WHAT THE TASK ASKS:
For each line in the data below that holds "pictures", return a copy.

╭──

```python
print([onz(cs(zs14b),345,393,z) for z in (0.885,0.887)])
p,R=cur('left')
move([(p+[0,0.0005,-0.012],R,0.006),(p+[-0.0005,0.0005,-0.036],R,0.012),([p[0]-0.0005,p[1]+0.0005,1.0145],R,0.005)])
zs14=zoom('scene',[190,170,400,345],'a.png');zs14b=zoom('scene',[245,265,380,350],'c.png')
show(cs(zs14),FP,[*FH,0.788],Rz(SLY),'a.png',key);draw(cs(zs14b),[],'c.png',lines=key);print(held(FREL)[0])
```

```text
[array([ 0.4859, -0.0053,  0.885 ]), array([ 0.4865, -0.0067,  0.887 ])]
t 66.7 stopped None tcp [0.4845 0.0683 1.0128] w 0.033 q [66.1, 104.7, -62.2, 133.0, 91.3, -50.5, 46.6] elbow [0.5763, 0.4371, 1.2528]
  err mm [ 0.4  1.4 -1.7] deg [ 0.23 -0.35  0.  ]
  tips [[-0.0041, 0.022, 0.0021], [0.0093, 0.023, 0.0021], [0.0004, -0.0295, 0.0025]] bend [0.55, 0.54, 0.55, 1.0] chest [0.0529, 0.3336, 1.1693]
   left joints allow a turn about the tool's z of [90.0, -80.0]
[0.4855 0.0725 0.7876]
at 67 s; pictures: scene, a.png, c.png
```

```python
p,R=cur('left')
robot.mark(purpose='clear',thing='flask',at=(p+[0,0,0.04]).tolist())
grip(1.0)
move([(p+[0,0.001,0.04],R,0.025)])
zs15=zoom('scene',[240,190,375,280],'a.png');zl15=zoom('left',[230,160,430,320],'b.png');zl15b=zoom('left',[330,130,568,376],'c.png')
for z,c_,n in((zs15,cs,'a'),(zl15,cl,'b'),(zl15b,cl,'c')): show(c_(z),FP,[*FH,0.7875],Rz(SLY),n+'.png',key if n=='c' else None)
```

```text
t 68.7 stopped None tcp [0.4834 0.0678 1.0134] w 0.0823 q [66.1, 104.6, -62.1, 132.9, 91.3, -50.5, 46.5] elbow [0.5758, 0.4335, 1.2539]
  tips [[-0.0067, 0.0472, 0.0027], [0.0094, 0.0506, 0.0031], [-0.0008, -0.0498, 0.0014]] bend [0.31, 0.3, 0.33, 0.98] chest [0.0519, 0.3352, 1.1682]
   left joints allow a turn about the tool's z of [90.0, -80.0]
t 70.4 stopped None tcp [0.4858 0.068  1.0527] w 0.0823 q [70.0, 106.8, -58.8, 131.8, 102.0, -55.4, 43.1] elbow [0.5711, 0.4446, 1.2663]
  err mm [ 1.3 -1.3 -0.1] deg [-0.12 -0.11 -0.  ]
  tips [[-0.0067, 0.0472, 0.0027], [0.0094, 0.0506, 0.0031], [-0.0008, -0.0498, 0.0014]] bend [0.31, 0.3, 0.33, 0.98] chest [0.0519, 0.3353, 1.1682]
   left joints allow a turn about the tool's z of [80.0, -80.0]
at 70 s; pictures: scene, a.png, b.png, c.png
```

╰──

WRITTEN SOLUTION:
at 67 s; pictures: scene, a.png, c.png
at 70 s; pictures: scene, a.png, b.png, c.png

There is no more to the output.